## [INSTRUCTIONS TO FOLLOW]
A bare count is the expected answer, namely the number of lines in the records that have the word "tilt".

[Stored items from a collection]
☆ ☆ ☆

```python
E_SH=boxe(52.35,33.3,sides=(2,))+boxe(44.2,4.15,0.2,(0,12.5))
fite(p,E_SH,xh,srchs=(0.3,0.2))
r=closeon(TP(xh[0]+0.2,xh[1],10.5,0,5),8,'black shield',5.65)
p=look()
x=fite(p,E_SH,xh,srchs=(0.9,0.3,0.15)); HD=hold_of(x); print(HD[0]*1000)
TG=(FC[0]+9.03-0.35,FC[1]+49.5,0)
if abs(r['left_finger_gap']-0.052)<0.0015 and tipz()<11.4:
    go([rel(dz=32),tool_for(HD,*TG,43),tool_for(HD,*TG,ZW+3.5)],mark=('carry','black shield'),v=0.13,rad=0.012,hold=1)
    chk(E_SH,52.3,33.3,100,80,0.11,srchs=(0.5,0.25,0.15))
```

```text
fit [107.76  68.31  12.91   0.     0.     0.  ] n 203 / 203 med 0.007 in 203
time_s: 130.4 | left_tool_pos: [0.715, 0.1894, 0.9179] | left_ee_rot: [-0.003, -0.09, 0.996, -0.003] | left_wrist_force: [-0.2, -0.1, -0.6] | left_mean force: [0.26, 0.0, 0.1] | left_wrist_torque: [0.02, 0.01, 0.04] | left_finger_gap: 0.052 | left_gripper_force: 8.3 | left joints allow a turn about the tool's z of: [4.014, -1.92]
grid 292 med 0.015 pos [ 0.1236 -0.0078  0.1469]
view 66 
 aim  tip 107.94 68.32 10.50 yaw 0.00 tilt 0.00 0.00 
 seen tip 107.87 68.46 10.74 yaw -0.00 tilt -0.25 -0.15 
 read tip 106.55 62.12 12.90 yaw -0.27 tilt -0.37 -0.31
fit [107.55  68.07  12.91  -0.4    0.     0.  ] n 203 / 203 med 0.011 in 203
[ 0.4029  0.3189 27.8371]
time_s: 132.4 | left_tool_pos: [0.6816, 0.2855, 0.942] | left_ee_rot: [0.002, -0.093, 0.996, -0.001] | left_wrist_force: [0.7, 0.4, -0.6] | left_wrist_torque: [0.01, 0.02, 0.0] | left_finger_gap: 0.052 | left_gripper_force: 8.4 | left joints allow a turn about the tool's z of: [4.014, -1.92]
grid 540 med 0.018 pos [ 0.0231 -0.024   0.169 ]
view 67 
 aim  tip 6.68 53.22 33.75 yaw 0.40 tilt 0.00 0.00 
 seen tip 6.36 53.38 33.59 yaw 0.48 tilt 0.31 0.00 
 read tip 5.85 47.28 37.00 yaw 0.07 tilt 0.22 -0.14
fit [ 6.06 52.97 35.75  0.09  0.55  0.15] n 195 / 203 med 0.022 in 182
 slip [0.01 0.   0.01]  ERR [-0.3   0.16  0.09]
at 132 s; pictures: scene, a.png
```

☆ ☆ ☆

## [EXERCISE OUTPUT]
6